The doctors’ working hours need to be reorganised

We may reasonably assume that the feeling of having less time available for working with patients is related to the strong increase in the number of doctors relative to the number of patients. At the same time, the doctors’ employment contracts define the doctor as a daytime worker who is exempt from the Working Environment Act. Although the hospitals work around the clock, altogether 83 % of the working hours are in the daytime on weekdays, a period that accounts for no more than 24 % of the total weekly working hours (14). This skewed and impractical distribution of the doctors’ working hours is detrimental for the utilisation of working hours and hospital equipment, and has negative consequences for the number of patients treated and effective resource use (12, 15, 16).
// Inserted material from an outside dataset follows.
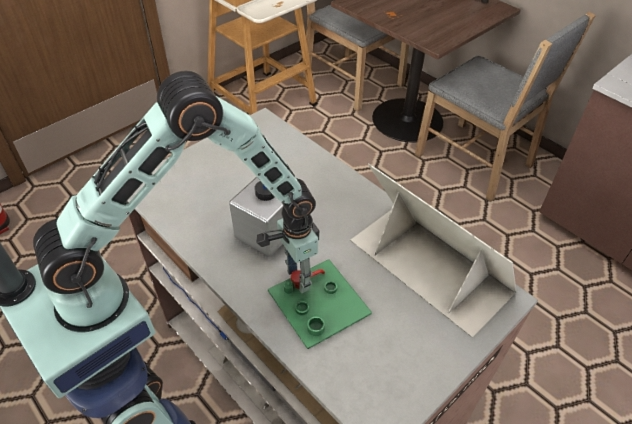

Most likely, many hospital department are overstaffed during the daytime and understaffed in the evenings, at night and on weekends (14).

There is reason to assume that the current organisation of doctors’ working hours is inappropriate and that significant changes to the organisation of medical services in the hospitals are called for. It is essential to take a closer look at the matters to which the doctors actually devote their working hours, as well as what they ought to be doing (17), preferably with the aid of objective, quantitative methods rather than qualitative ones.